In my experience, the reason climate change doubters are so opposed is because of the “concrete and drastic measures” proposed. It has very little to do with “hard numbers and objective facts”. People are reluctant to give up their lifestyle or lose a job for the sake of “global warming”, so they focus on the possibility of it not being real instead.
I think climate change and the human factor are very easy to accept. Although, some years ago after listening to Freeman Dyson on the topic, I became aware that acknowledging the phenomenon doesn't imply that we necessarily also know where it will lead and what to do about it. Yet, many of the proponents are acting exactly as such, pushing their own agenda. Hence all the ensuing politics.
That's an overwhelming majority. The 'doubt' is media-created FUD being replicated to pretend to be an issue. The issue is not the population, who overwhelmingly agree this is a problem. The problem is the ruling class does not want anything sudden to be done that would endanger their investments, and rapid change away from fossil fuels and other climate-change causing investments is a danger to their interests.
A huge amount of issues in the world are manipulated to look like issues by the media. Don't fall for it!
So what about China and other Asian countries who demonstrate by their actions that they've 'found a way'? They say one thing but do another, using many means to encourage the West to adopt policies that will increase energy costs while continuing to build coal-fired power plants themselves. Now why would they do that? In 2020, China brought 38 gigawatts of new coal-fired power into operation, more than three times what was brought on line everywhere else.
Seems they're not quite on board with the idea that 'concrete and drastic measures need to be taken'. Clearly they don't think there is an existential threat. And they can hardly be accused of being ignorant of the science.

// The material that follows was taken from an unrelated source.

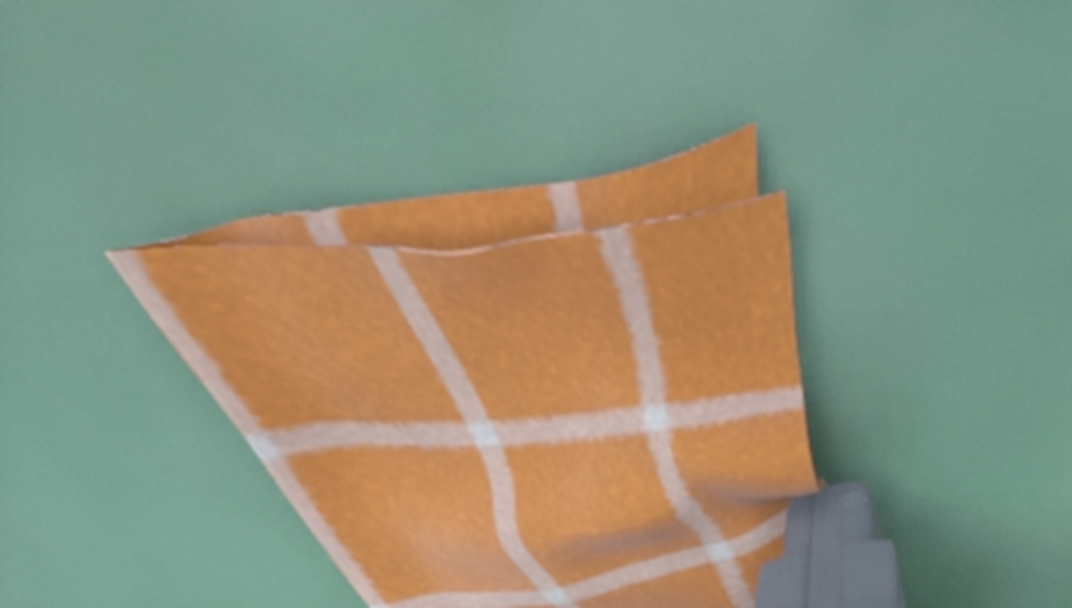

There wasn't any doubt for decades. Normal thinking people understand cause and effect. Understand basic science of greenhouse effect. Understand if energy is not reflected to space it is stored and that you can't do that forever with impunity.
I mostly agree, but I think this falls under the Black and White fallacy. Just because we understand the mechanism doesn't mean that the magnitude is large enough to matter. It could be that clouds or normal volcano erruptions have such a large impact on trapping energy that greenhouse gases don't matter. What you also have to show is that the basic cause is actually sufficient to explain the effect, and that's difficult when it's on a (planet) scale most people never think about.
Many times I see experts spend lots of time explaining the simple casue and effect relationship, only to gloss over the large amount of work they've done to convince themselves that it actually is significant. University PR departments and ads-driven media aren't helping.
It's fun to be able to know if the cause is man made, or just bad luck (happening naturally), but what is more important either way is what can we do to reverse or mitigate the negative impact of the changes to the climate?
Now I don't think there's many left who deny that the climate is changing at all. But I think there are still some who aren't sure the changes to the climate will have a negative impact on humanity. I think this aspect I don't often hear discussed, after all, the climate changing could be good, or it could be bad, or it could be a mix of those in different places or different use cases.
And once we start to agree that some of the changes will be bad, it also becomes important to discuss what could be done to mitigate the negative effects?
The actual cause being man-made isn't that important, except possibly as a way to understand how to remediate the change. Like if we stopped all CO2 emissions would it really help?
Off course, this is where things will get political, because any policy to attempt to mitigate the negative effects (current or predicted) will inevitably affect someone's bottom line (their money). So expect a lot of push back from the people who'd lose money, and a lot of promotion from the people who would make money. That political dance will make it really hard to figure out which are the actually good solutions and which aren't.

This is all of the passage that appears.